エサを抱えているだけのザリガニ釣りと違って、針が口にしっかりと掛かっている魚釣りにおいて、わざわざカニトリーナで挟む必要は全くないのだけれど、それでも挟むのが楽しい。
シロギスを釣ったあとも、メゴチというこれまた天麩羅で美味しい魚が簡単に釣れた。カニトリーナ、予想以上に魚が釣れるのだが、さすがにリールの巻き上げが面倒なので、それ以降は普通の釣り道具でやった。
カニトリーナを使ってこそわかる、普通の釣り道具の偉大さよ。
難なく二勝
カニトリーナ3本勝負の第二戦、魚との対決も余裕の勝利だ。
カニトリーナもカスタマイズをすればいろいろな獲物がつかまえられることがわかった。今度、実家の猫をつかまえてみよう。
さあ、次は最後の勝負だ。
三本目:カニ釣り
カニトリーナ3本勝負の最終戦は、もちろんカニだ。カニをとらずしてカニトリーナを語ることはできまい。
大潮の干潮を狙って、カニがたくさんいる海へとやってきた。
カニとり開始
ザリガニ、魚と好調につかまえてきたカニトリーナ、本来の獲物であるカニであれば余裕でつかまえられることだろう。エサも生田名人推薦の生イカを持ってきた。
今日の目標は生田名人の大記録、「5時間で1000匹」を越えることだ。数えるのが大変そうだが。
しかし問題発生
足下の岩場を探すと、カニはすぐに見つかった。岩と岩の間にたくさんいる。
カニの目の前にエサを落とすと、カニはハサミを伸ばして襲いかかってくる。
糸を少しずつ引っ張ってカニをおびき寄せ、カニトリーナでパシッと挟もうとしたその時、問題が発生した。
カニトリーナが岩の隙間に入らないのだ。
この場所はカニトリーナに向いていない
この場所は、岩がぎっちりと並べられており、カニはそのわずかな隙間に身を隠している。そのため、こぶし大のスペースを必要とするカニトリーナが役に立たないのだ。

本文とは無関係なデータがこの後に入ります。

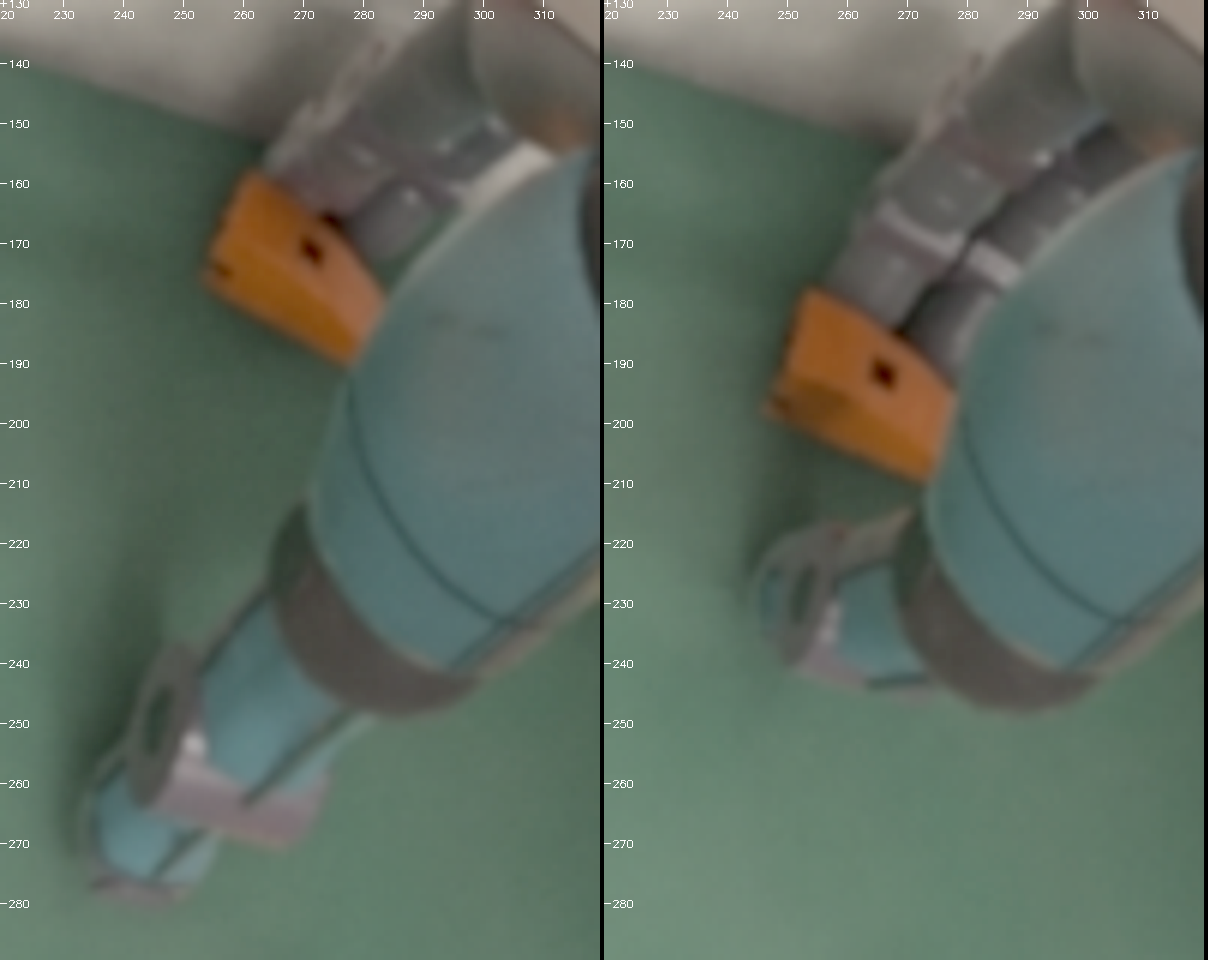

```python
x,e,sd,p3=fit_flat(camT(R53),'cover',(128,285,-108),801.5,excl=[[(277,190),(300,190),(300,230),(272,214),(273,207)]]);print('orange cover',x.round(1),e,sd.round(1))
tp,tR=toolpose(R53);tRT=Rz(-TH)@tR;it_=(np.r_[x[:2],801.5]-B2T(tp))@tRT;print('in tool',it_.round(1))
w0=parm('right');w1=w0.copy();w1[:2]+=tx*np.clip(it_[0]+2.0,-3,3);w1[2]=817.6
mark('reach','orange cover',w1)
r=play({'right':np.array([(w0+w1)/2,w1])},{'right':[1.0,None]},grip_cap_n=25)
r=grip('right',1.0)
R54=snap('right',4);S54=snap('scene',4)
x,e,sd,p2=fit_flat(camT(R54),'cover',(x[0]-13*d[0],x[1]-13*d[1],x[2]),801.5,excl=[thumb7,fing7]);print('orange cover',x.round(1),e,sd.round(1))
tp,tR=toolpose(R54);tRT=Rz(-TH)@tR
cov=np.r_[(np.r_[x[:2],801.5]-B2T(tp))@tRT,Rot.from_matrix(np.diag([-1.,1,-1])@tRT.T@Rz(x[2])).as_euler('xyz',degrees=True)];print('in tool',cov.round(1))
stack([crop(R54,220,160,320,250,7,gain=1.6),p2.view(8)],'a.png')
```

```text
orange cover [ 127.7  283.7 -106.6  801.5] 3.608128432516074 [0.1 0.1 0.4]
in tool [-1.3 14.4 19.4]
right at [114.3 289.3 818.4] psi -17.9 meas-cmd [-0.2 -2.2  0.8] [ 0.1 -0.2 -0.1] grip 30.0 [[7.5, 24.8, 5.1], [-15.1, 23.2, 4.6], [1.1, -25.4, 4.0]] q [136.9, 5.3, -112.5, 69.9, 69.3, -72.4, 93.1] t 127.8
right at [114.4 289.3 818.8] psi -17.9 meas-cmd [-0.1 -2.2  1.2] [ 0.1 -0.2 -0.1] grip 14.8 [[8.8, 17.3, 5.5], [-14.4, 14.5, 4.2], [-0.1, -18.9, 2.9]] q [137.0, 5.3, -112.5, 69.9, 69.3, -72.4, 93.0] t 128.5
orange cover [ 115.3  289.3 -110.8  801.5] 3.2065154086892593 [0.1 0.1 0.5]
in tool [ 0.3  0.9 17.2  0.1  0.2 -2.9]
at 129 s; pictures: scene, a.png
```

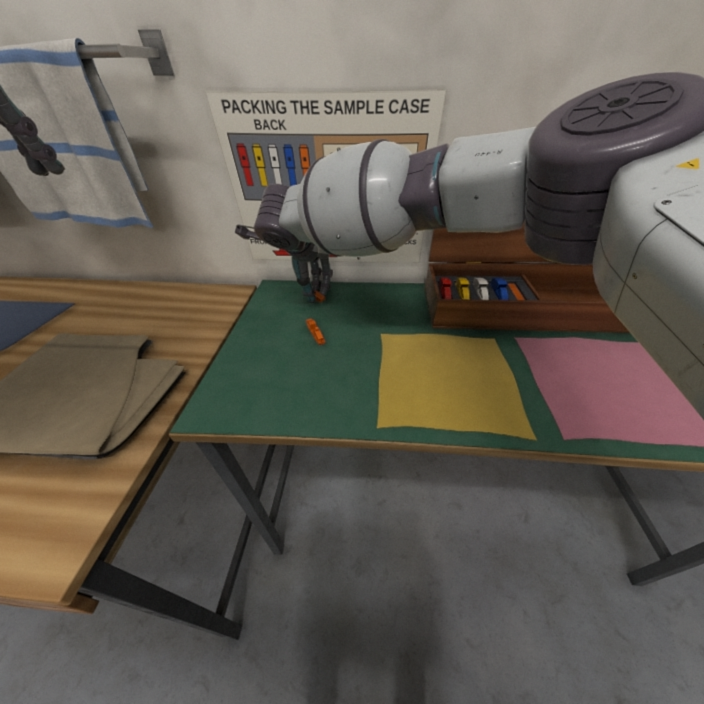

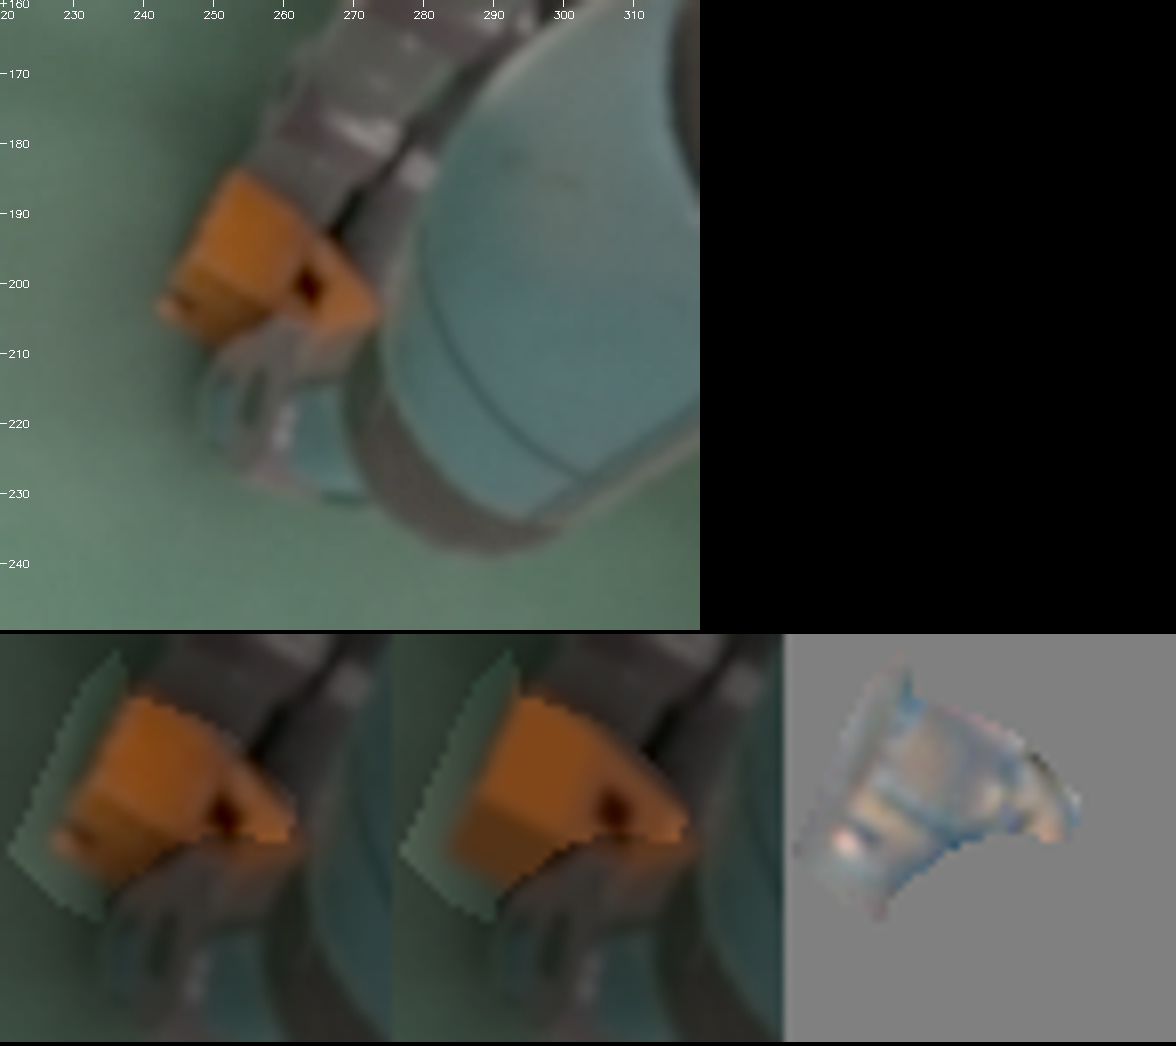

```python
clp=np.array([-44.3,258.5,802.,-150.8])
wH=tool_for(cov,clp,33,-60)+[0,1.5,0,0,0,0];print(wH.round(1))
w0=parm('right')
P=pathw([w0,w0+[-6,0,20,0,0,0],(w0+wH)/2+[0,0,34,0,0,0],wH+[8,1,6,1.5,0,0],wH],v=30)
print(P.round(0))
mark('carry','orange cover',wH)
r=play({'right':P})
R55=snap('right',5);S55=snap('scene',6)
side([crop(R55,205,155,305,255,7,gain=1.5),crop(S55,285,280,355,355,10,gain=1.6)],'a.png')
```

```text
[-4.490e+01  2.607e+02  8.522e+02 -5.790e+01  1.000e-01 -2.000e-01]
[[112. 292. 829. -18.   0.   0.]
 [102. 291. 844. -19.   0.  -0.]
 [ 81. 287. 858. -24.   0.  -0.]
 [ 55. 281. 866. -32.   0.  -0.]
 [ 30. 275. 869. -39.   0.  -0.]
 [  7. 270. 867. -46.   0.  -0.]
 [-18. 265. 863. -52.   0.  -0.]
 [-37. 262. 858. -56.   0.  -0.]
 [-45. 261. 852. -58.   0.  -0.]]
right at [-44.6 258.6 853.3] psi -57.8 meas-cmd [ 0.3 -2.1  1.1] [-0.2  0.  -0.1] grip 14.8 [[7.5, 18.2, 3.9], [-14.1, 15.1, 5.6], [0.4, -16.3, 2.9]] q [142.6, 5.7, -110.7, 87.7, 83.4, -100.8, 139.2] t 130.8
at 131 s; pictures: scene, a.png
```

その上、ここのカニはあまりイカが好きではないらしく、掴んでも引っ張るとすぐに放してしまうので、カニがカニトリーナの射程距離に入ってこない。
どうやらカニトリーナは万能という訳ではなく、使いやすい場所と使いにくい場所があるようだ。
残念ながら、ここみたいに岩の隙間が狭く深いような場所には向いていない。
とはいっても、一匹くらいつかまえないと開発者の生田名人に申し訳ないと、1時間ばかりカニを追いかけ回したのだが…
もう手づかみでいいか
生田名人、ごめんなさい。頑張ったけれど無理でした。
だがしかし、わざわざ海まで来てカニの一匹もとれないとあっては末代までの恥。
カニトリーナは置いておいて、革の手袋をして手づかみでカニをとることにした。
やはり慣れない道具よりも手づかみのほうが性に合っているようで、カニはあっさりつかまえられた。
どうにかカニはつかまえられたけれど、今回はカニトリーナ3本勝負なので、手づかみは明らかなルール違反。よってこの勝負は私の反則負け。
試合に負けて勝負に勝ったというところか。カニ相手に。
カニトリーナ3本勝負、二勝一敗でした。
やっぱり悔しいので再試合してきた
カニ相手に負けたままでは悔しいので、日を改めて生田名人のホームグラウンドである城南島海浜公園にいってきた。
ここのカニは非常にアグレッシブで、イカに対しての反応がすこぶるよく、簡単にカニを捕まえることができた。最初からここにくればよかった。カニとり、とれればすごい楽しい。
ありがとう、生田名人。今度どこかで会いましょう。